Les spasticités sévères font appel à des traitement plus invasifs qui sont du domaine de la spécialité: radicellotomie sélective, pompe intrarachidienne de baclofène, infiltrations locales de toxinebotulinique...

* Le tremblement est combattu par le clonazépam (Rivotril), l'Atrium ou les beta-bloquants

* La douleur et les dysesthésies sont améliorées par les antalgiquesclassiques, les imipraminiques à hautes doses ou la stimulation électrique transcutanée

* Les manifestations paroxystiques font appel à la carbamazépine (Tégrétol) instituée à doses progressives pour atteindre 600mg/j. N'oublions pas la thermocoagulation en cas de névralgie trigéminale.

Les manifestations urinaires doivent être suivie de près du fait d'un retentissement possible sur les voies urinaires hautes (résidu à l'échographie et ECBU). Les mictions impérieuses sont traitées par les anticholinergiques (Ditropan, Riabal et Probanthine).

Leur contre-indication ou leur intolérance indique la desmopressine (Minirin). En cas de troubles de vidange, l'origine du trouble doit être précisée: on traite l'insuffisance du détrusor par les cholinergiques(Urécholine, Pros-tigmine), l'hyperactivité du sphincter lisse par les alpha-bloquants (Xatral), l'hyperactivité du sphincter strié par le baclofène ou le dantrolène. Il est aussi possible d'utiliser l'autosondage intermittent qui évite la distension vésicale.

d) Les autres mesures

* L'asthénie, l'épilepsie, la dépression et la constipation relève des thérapeutiques propres.

* La kinésithérapie tient une place importante dans le maintien de la fonction motrice et dans la prévention des complications de l'immobilisation prolongée.

* L'amélioration de la conduction nerveuse fait appel aux bains froids réguliers, mais aussi à l'aminopyrine.

* Les vaccinations doivent tenir compte du traitement immunosuppresseur.

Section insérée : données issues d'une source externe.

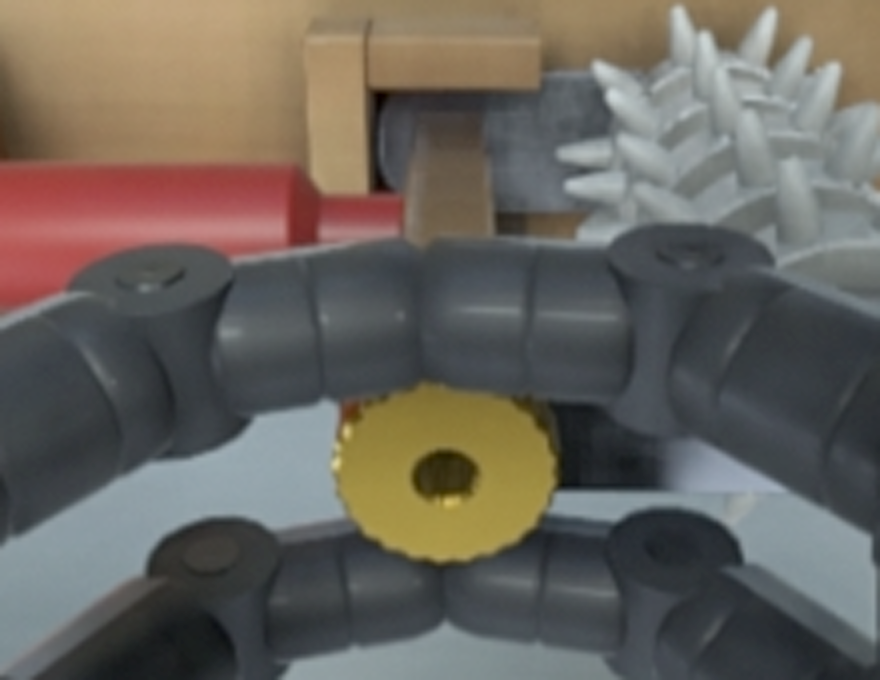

* La grossesse ne modifie pas le cours de la maladie. On remarque une diminution du nombre des poussées lors de la grossesse et leur augmentation au décours de l'accouchement.

4) Résultats

Les principales études ont démontré que les glucocorticoides présentent un bénéfice à court terme sur les signes fonctionnels en phase de poussée de sclérose en plaques.

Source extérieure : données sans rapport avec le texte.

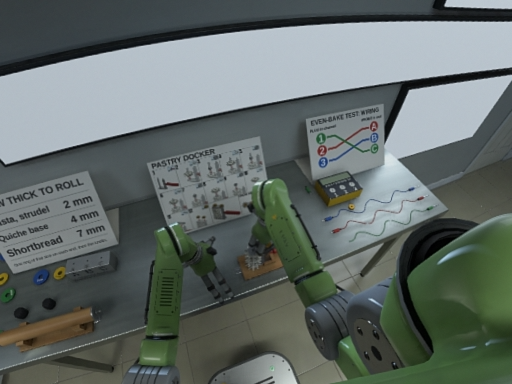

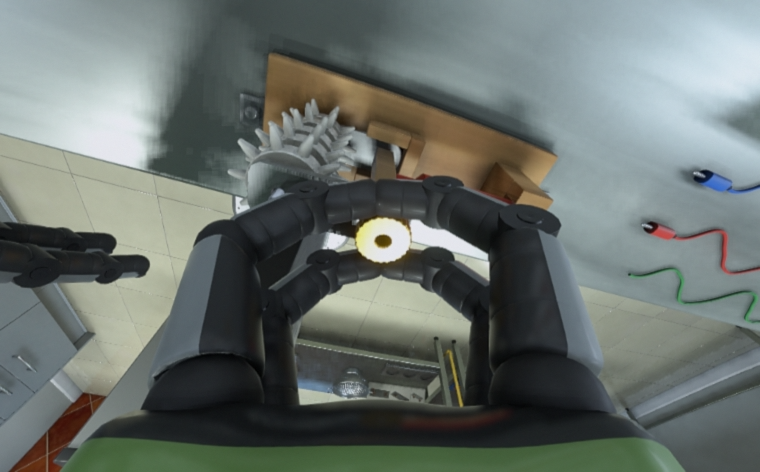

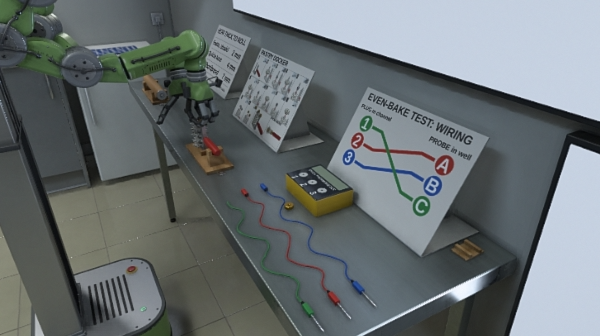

L'azathioprine a une certaine efficacité sur les poussées avec une bonne tolérance habituelle, mais les résultats peuvent demanderplusieurs mois pour se manifester. Elle est inefficace dans les formes progressives. Il n'y a pas de risque cancérigène démontré.

Les résultats des bolus d'Endoxan et de la TBI sont généralement décevants pour une toxicité importante.

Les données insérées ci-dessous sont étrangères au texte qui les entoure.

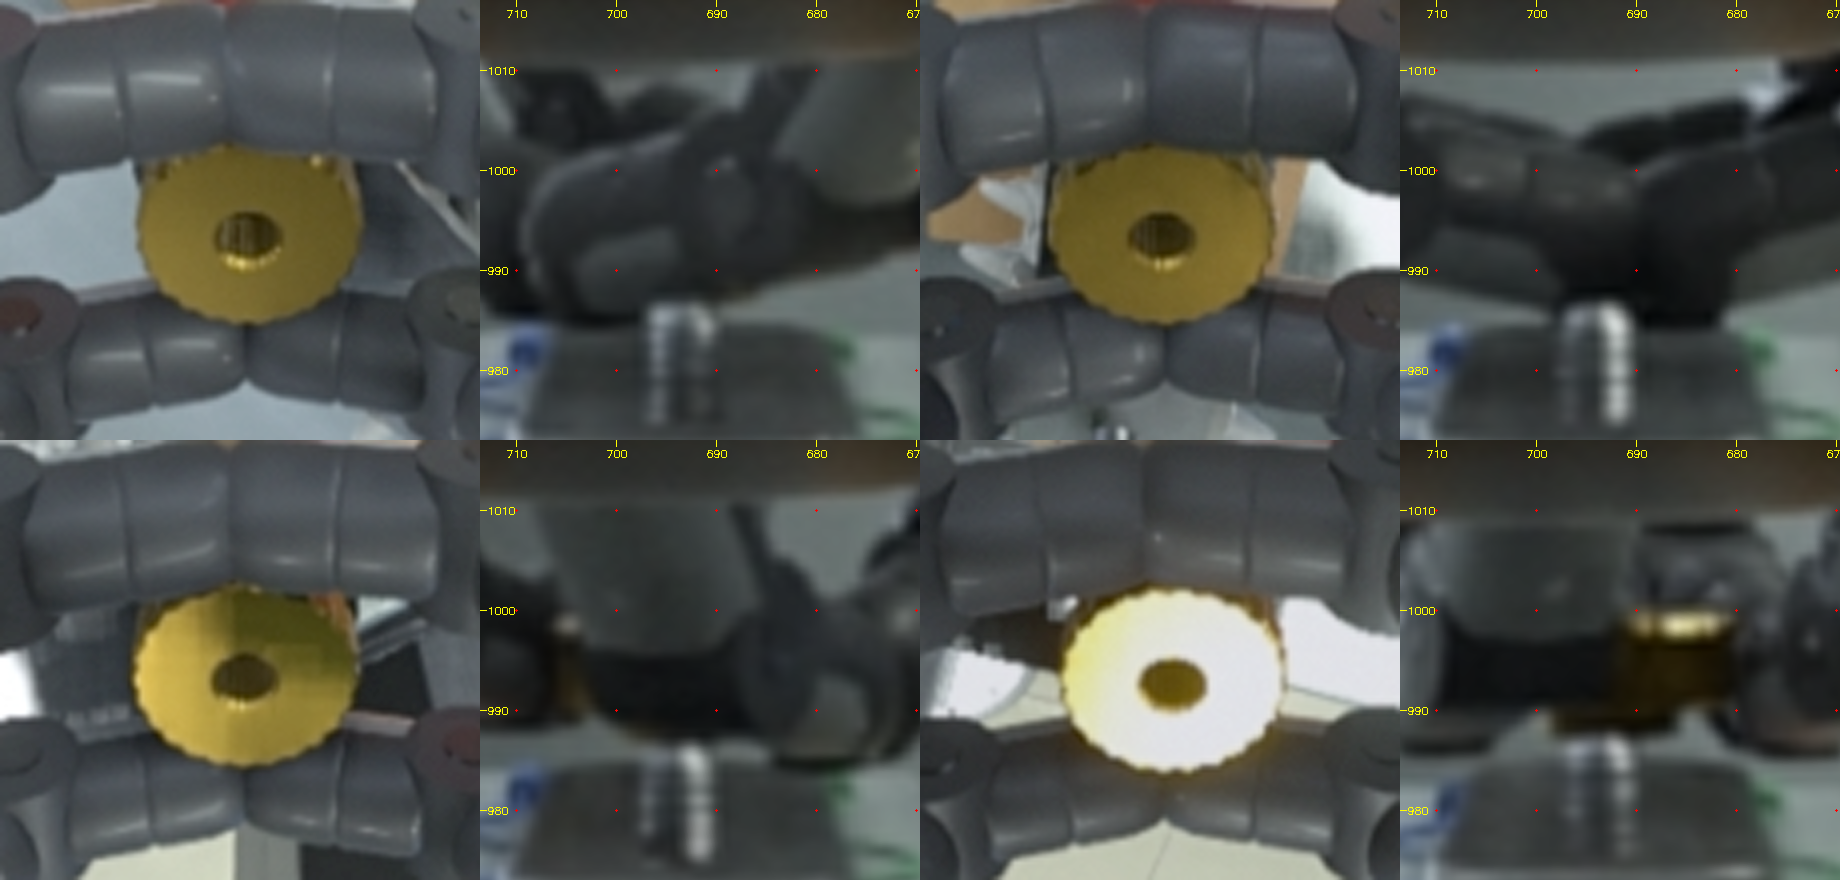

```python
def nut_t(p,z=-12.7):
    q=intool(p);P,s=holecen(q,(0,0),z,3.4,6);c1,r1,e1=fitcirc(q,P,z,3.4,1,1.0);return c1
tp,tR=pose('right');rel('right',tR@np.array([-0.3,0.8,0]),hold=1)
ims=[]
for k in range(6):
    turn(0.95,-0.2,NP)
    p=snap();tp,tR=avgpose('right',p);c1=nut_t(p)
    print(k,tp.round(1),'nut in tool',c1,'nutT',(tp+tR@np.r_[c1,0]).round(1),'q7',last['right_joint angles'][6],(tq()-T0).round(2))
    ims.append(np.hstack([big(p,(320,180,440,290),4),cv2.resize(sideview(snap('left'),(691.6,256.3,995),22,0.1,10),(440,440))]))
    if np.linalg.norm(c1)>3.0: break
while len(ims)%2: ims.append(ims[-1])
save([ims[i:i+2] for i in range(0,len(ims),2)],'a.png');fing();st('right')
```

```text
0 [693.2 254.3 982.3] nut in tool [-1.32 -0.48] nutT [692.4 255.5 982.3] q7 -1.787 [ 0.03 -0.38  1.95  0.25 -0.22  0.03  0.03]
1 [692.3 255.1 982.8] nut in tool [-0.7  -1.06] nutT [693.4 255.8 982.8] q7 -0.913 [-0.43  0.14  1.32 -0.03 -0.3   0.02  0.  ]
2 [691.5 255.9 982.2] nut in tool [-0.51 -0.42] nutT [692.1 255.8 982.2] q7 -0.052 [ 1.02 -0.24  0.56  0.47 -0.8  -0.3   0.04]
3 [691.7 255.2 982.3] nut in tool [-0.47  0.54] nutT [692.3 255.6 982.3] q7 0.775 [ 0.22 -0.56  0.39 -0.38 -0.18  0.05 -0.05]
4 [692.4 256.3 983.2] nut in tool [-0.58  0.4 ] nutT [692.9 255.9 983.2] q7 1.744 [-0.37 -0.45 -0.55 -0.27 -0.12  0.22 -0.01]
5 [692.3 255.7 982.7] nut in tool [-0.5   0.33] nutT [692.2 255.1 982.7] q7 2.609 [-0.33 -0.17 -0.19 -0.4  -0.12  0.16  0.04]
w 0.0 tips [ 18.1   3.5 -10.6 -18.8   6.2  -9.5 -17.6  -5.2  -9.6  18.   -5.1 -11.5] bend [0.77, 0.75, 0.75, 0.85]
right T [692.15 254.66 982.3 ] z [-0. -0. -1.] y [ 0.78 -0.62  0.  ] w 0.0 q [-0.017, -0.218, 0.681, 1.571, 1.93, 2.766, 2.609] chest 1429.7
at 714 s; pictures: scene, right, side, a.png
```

L'interféron beta (IFNb) a un effet préventif sur les poussées et sur l'accumulation des lésions dans les formes rémittentes mais pas sur les séquelles. La tolérance du produit est acceptable.

5) Surveillance

La surveillance du traitement par azathioprine oblige à une numération formule plaquette, à un bilan hépatique mensuels. L'hypoplasie médullaire impose un arrêt du traitement qui pourra être repris à posologie plus faible.

La surveillance d'un traitement d'attaque par Endoxan/TBI doit se faire à l'hôpital.

 

CONCLUSION:

La sclérose en plaque est une pathologie chronique aux multiples facettes étiologiques et symptomatiques.

Son diagnostic est actuellement simplifié par les techniques modernes que sont l'Imagerie par résonance magnétique et les potentiels évoqués.

La prise en charge de la sclérose en plaque est de longue durée: si la corticothérapie est indiscutable dans les poussées aiguës, il en est autrement du traitement de fond qui fait encore l'objet de controverse.

Mais l'idée principale est que la sclérose en plaque n'est plus une maladie incurable.